Week at a Glance – From Bottlenecks to Breakouts

Greetings from Copenhagen.
Risk sentiment souring from the morning as the cocktail of a weak Chinese PMI and OECD revising the USD growth outlook down, while the Japanese 10y auction looked relatively strong, spilling over to global bond yields. However, it’s worth remembering that the 10y point has not been the primary cause of concern and has actually looked relatively stable bid-to-cover wise for a while, meaning that markets should probably care more about the 30y auction Thursday – where bid-to-cover ratios have been looking less appealing from a bond-bull’s perspective.
The ISM Manufacturing report yesterday provided food for growth doomers and stagflationistas with prices paid up, activity down, with export and import volumes printing at multi-year lows, despite forward-looking business cycle indicators suggesting that the activity slump has bottomed out.
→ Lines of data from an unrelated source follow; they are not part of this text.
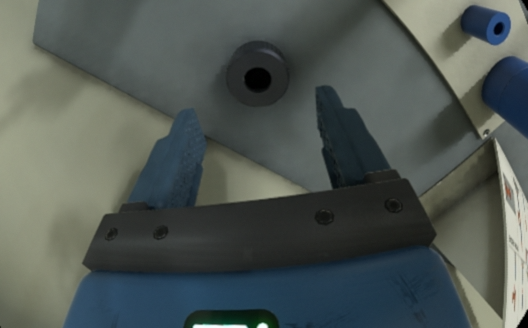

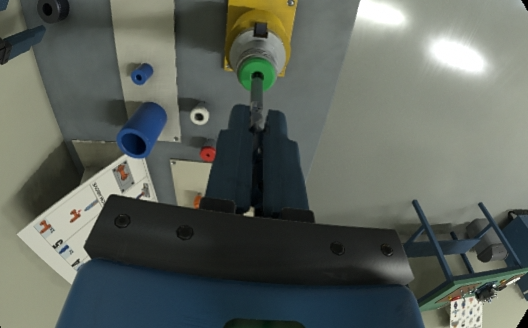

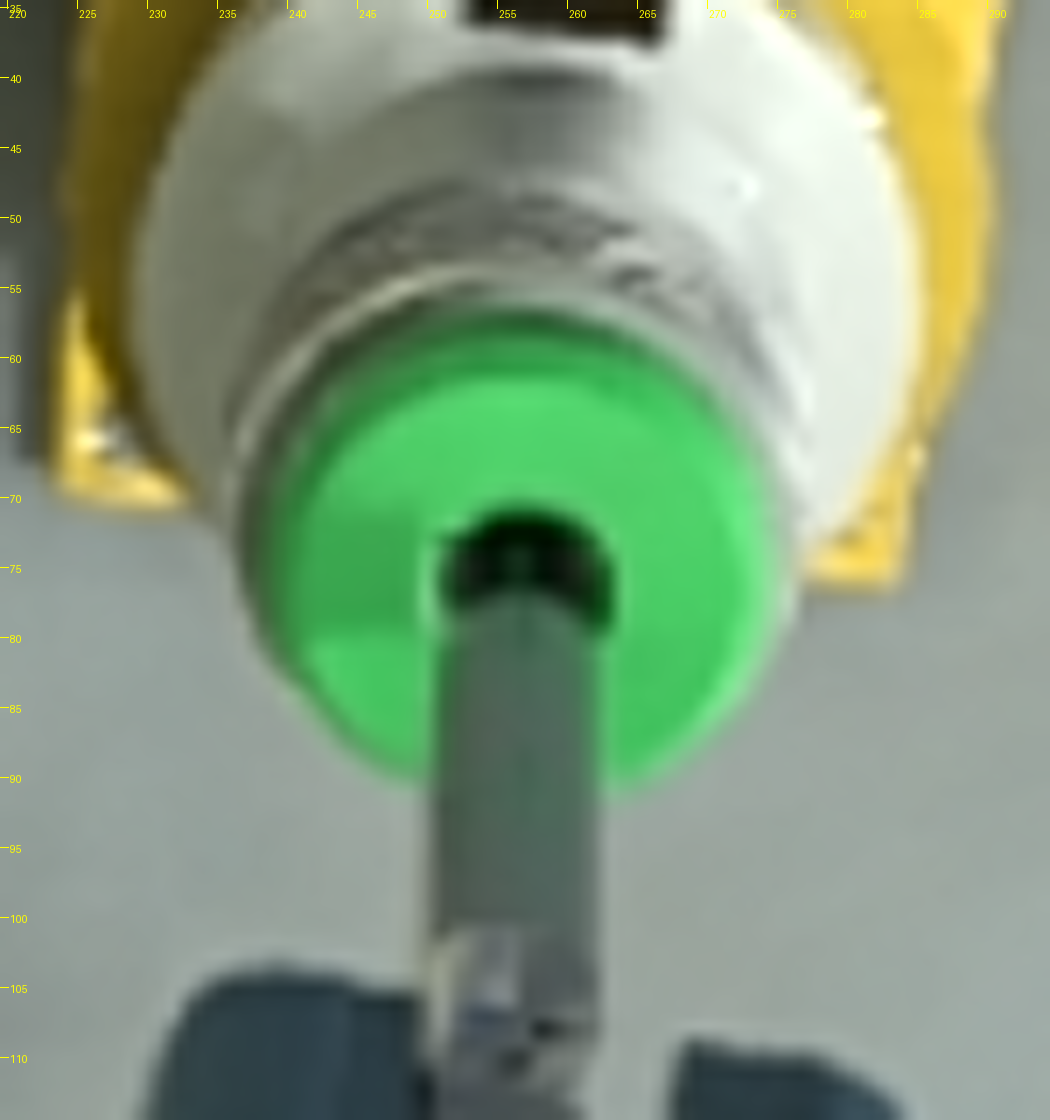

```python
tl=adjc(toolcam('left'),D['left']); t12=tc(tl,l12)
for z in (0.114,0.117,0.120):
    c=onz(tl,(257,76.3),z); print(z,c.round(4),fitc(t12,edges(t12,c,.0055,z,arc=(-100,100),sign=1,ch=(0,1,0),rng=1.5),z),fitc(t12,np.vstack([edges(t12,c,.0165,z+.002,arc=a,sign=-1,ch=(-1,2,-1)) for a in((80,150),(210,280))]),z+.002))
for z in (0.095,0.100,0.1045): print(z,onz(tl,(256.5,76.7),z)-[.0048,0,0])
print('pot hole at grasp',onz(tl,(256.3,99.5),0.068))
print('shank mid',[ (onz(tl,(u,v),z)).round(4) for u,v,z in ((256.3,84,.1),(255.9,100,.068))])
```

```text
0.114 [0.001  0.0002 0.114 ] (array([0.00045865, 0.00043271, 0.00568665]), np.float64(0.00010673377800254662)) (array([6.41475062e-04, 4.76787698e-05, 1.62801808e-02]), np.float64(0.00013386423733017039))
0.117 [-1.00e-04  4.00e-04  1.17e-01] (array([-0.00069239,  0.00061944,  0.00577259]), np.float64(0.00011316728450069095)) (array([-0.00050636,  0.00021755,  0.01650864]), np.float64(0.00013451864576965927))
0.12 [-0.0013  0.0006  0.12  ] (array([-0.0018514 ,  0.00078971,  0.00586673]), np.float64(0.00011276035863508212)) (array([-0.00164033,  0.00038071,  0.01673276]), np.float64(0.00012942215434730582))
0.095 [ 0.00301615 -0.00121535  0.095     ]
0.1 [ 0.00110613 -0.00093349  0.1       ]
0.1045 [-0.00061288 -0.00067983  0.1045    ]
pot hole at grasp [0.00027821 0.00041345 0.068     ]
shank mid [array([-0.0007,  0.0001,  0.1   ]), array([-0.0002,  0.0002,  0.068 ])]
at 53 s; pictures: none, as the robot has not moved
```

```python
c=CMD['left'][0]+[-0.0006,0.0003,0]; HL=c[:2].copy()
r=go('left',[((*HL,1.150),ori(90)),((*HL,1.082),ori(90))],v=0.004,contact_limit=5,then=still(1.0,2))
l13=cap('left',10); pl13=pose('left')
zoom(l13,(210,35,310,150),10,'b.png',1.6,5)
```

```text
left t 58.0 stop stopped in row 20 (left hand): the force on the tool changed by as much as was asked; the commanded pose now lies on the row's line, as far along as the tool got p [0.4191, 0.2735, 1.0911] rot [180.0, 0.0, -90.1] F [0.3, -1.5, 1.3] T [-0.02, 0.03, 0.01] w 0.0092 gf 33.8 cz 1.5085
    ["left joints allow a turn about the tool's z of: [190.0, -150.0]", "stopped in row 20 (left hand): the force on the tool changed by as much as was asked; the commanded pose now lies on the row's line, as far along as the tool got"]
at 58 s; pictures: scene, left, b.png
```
The import/export orders all over headlines (and the Chinese PMI this morning) was obviously “old” news given that high-frequency container shipping data has already shown the stop / lack of rebound in US trade flows from both China, but now also Germany, France and other European counterparts.
Thus, while the survey was broadly weak on headline indices, the important part was rather that new orders rebounded slightly while inventories dropped from frontloading highs, implying that activity is rebounding relative to consensus rather than slowing. Obviously, this might be at lower margins in the future as businesses will have to reload inventories at higher prices if trade is not made / tariffs are deemed illegal.
Chart 1a: Manufacturing has likely bottomed out
Markets opened the week on shaky footing, but beneath the surface, global trade is quietly improving, freight rates are screaming reflation, and macro bears may soon run out of ammo. With ISM Services, the ECB, and NFP on deck, the next few days could reshape sentiment—and cement a summer of upside.